Selain keterampilan hidroponik juga ada pelatihan lain seperti menjadi barista, menjahit juga membuat kue dan roti.
Banyak warga yang tertarik ikut pelatihan hidroponik, karena selain relatif mudah dan tak perlu modal atau area yang luas. “Awalnya coba dengan satu meja dulu, eh ternyata bisa mendapatkan Rp 1 juta. Wah lumayan juga, sejak itu saya semakin serius untuk mengembangkan dan mengajak teman-teman lain, yang warga sekitar sebanyak 12 orang,” ujar Sri.
Kemudian para petani yang tergabung dalam Kelompok Hidroponik Nusantara memasarkan sendiri hasil kebunnya ke pasar Sepaku.
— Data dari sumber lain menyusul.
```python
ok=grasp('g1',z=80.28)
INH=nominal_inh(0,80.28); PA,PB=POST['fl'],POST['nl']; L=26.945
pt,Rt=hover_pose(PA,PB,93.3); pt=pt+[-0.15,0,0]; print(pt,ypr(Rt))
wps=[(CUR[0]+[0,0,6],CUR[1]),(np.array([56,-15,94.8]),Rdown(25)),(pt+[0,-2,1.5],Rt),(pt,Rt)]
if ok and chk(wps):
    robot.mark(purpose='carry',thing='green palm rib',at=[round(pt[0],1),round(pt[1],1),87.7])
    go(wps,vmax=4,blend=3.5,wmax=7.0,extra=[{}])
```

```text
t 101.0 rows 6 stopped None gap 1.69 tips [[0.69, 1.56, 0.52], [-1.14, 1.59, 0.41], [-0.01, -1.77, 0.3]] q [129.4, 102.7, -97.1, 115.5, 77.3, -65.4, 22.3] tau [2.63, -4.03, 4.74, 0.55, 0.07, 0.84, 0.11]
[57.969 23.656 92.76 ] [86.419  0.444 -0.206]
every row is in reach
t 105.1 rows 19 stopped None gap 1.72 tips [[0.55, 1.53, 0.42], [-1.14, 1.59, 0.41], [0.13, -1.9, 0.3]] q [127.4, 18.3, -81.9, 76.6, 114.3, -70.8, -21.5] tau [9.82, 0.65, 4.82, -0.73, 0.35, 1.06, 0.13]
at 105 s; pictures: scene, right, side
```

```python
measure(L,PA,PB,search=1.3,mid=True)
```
Awalnya para pedagang menolak, karena harganya cukup tinggi dibandingkan sayuran yang non-hidroponik.
Para petani menjualnya seharga Rp 8 ribu per pak, isinya sayuran dari 3-4 lubang tanam. Namun lambat laun, hasil kebunnya diterima dan laris. Bahkan kesulitan memenuhi permintaan pasar.
Menurut Sri, seiring dengan pesatnya pembangunan Nusantara semakin banyak pekerja yang datang membuat kebutuhan sayuran meningkat. Inilah yang membuat sayurannya selalu habis.
“Padahal potensi pasar masih besar, ada kebutuhan salada di Balikpapan yang belum bisa dipenuhi, ada permintaan 100-200 pak setiap hari,” ujarnya.
“Alhamdulillah, baru dapat tambahan modal dari perusahaan BUMN, jadi saya bisa menambah greenhouse bersama teman-teman kelompok,” katanya bersemangat.